A la trêve, juste après le match nul de son club contre Lens (2-2), Jean Tigana avait concédé qu’il était « très fatigué ». Un aveu troublant pour un entraîneur de haut niveau, qui avait mis un doute sur sa capacité à diriger une équipe aussi médiatisée que les Girondins. « Il faut regarder les choses avec un peu de recul, souligne Nicolas de Tavernost, l’actionnaire majoritaire des Bordelais. L’an dernier, nous avions de très bons joueurs et un très bon entraîneur avec Laurent Blanc. Pourtant, nous étions derniers dans la deuxième partie du championnat. Jean Tigana est un combattant. Comme tous les entraîneurs, il a la pression. Mais il est ambitieux et nous les sommes avec lui. »

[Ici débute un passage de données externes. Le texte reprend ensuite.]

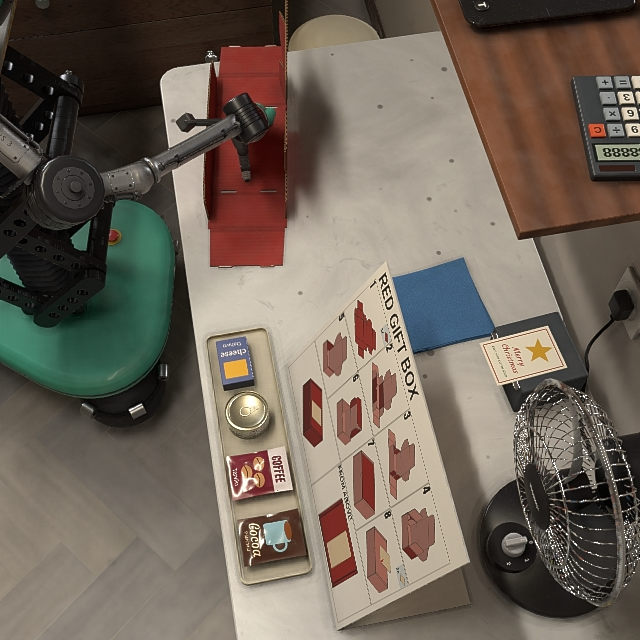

Son ambition et sa santé, l’ancien membre du « carré magique » semble les avoir récupérées à quelques heures du choc de la 20e journée, entre l'OM et Bordeaux. « On l’a bien retrouvé, confirme Fernando. On a fait un bon stage à Rabat avec lui. Il est en forme.» Preuve que l’ancien coach de Lyon, Monaco ou Fulham a décidé de débuter l’année sur de nouveaux rails, il est arrivé vendredi en salle de presse en costume et rasé de près. Pendant un quart d'heure (un record pour lui !), il s’est attardé avec humour et passion sur la deuxième partie de saison de son équipe.

« Chez moi, je suis le patron ! »

« La priorité, c’est la Ligue des champions, avance-t-il prudemment quand les journalistes l’interrogent sur le titre. Là, vous me mettez une échelle supplémentaire… » Et pour atteindre l'objectif de ses dirigeants, il n’a pas l’intention de mettre outre mesure la pression sur ses joueurs. « Comment voulez-vous leur mettre la pression ? Vous pouvez leur dire ce que vous voulez, mais des aboyeurs, j’en connais… Et ce qui compte, c’est le travail de tous les jours. »
Seul moment d’incertitude, pour le coach bordelais, la venue éventuel d’un renfort offensif, comme Kevin Gameiro, au cours de ce mercato. « Je n’impose rien, rappelle-t-il. Je suis dans le dialogue. S’ils (les dirigeants, ndlr) ont envie de faire un effort, ils le feront. S’ils n’en ont pas envie, je continuerai à travailler avec mes joueurs. Chez moi aussi je suis le patron. Mes employés peuvent suggérer, mais c’est quand même moi qui décide ! » Une piqûre de rappel qui ne peut pas faire de mal.